アメリカで先に、日本で後に婚姻届けを出すと、起きること

アメリカで先に、日本で後に婚姻届けを出すと、起きること

ビザなどの諸事情により、日本の婚姻届けを出す前に、アメリカでアメリカ式で婚姻届けを出す人もいると思います。

今回は「アメリカ式での婚姻届け事情と、アメリカで先に・日本で後に婚姻届けを出すと生じること、しなくてはいけないこと」を紹介します。

※こんな内容について知りたい、などのご要望などございましたら、こちらからお問い合わせください。

なぜアメリカ式で先に婚姻届けを出すのか?

なぜアメリカ式で先に婚姻届けを出すのか?についてはいろいろな事情があると思いますが、
例えば日本人同士の結婚の場合
「ビザやグリーンカードのプロセスに間に合わせるために、結婚していることを証明する書類がすぐに欲しいから」というのが多いでしょうか。

また、アメリカ人と日本人との結婚の場合で、アメリカで生活しているならば、アメリカで先に婚姻届けを出すのは、当然ですよね。

ラスベガスのように、ドライブスルー方式で勢いで、結婚した、、、という人もたまにいるかもしれませんが、すべての州でそのように結婚ができるわけではありません。

例えばNY市では
事前に夫婦になる人はまず市役所へ申請に行き、Marriage Licenseという書類を受理後24時間以上経ってから、市役所での結婚式を行うことができます。なお、式には立会人が必要です。
したがって、勢いで結婚!といっても、いろいろ準備をしなくてはいけないので、NY市の場合は難しいかと思います。

さて、一方、日本式の結婚(日本の戸籍を変更する)は、アメリカですと日本領事館に書類を出すことで行えます。アメリカ式の結婚をすでに行っている場合には、婚姻の日から3ヶ月以内が届出期限となっています。万が一、届け出が遅れてしまっても、遅滞理由を届ければ出すことができます。

この場合、戸籍変更が完了するまで1-2か月かかる何らかの書類が必要な場合は時間がかかります。

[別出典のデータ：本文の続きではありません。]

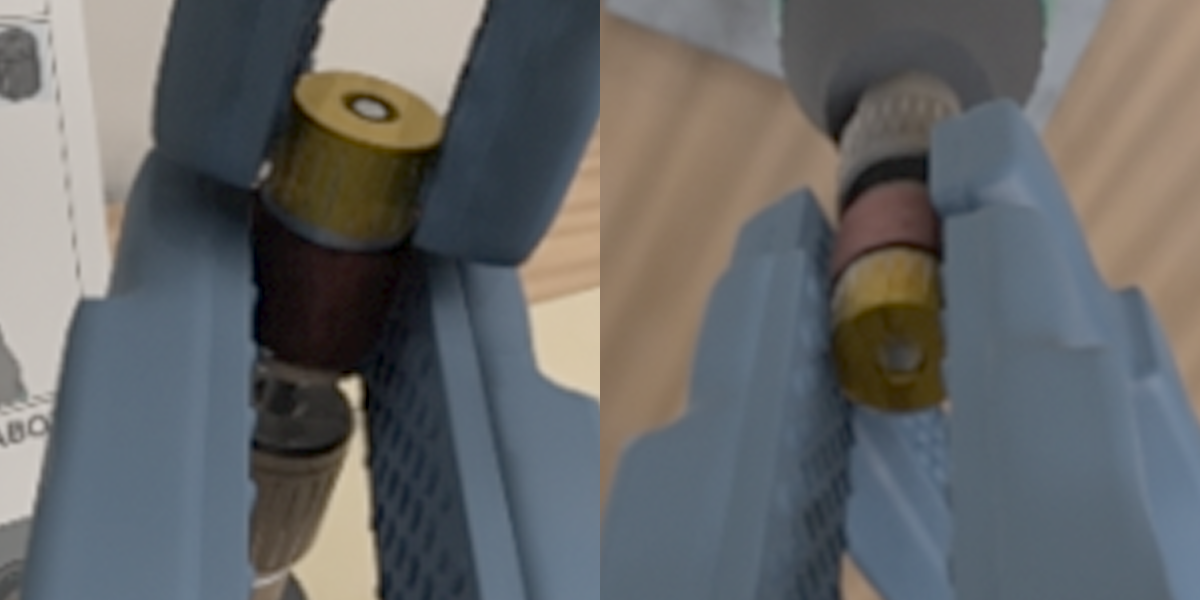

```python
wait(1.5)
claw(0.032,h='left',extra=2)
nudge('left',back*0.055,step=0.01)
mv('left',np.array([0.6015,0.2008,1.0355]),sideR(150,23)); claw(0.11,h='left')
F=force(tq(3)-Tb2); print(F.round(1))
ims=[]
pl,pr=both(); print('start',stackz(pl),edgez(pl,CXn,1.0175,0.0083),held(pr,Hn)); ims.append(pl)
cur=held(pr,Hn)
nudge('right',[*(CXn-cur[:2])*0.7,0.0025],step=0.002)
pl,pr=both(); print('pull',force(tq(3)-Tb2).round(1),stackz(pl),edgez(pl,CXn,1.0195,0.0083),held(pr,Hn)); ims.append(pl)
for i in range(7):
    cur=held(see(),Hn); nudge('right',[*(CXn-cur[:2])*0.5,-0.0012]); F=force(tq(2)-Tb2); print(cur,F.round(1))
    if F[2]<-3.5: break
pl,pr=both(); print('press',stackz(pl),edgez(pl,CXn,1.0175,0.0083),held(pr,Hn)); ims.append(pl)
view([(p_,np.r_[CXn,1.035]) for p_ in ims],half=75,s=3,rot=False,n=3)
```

また、アメリカで結婚し、その後日本式の結婚も行ったが、関連付けされていない場合は、書類を出して日本の戸籍にアメリカ式で先に結婚した旨を記載しなくてはいけないので、領事館に相談してください。

氏はどうするか

アメリカ式で結婚する場合には、氏(Last name)は旧姓、もしくは相手の氏どちらにするかを選ぶことができます。また相手の人とそろえなくてはいけないわけではありません。
ソーシャルセキュリティー、銀行口座など氏を変えると変更しなくてはいけないことも多いので、結婚しても旧姓のままに、パートナーとラストネームが違う、という人も少なくありません。

一方、日本の戸籍の場合は、
日本人同士の結婚の場合は、夫か妻のどちらかの氏に統一しなくてはいけません。
また、どちらかが日本人でない場合、原則、日本人配偶者の氏は変わりません。しかし、日本人配偶者の氏を外国人の氏にする場合は、婚姻成立から 6 ヶ月以内に「外国人との婚姻による氏の変更届」を出さなくてはいけません。しかし、婚姻成立から 6 ヶ月が経過した後に氏を変更する場合は、日本の家庭裁判所の許可が必要となります。

アメリカと日本で使用している氏が異なる場合

例えば、アメリカ式で最初に”旧姓のまま(A)”で結婚し、その後、日本式で”相手の氏(B)”になった場合。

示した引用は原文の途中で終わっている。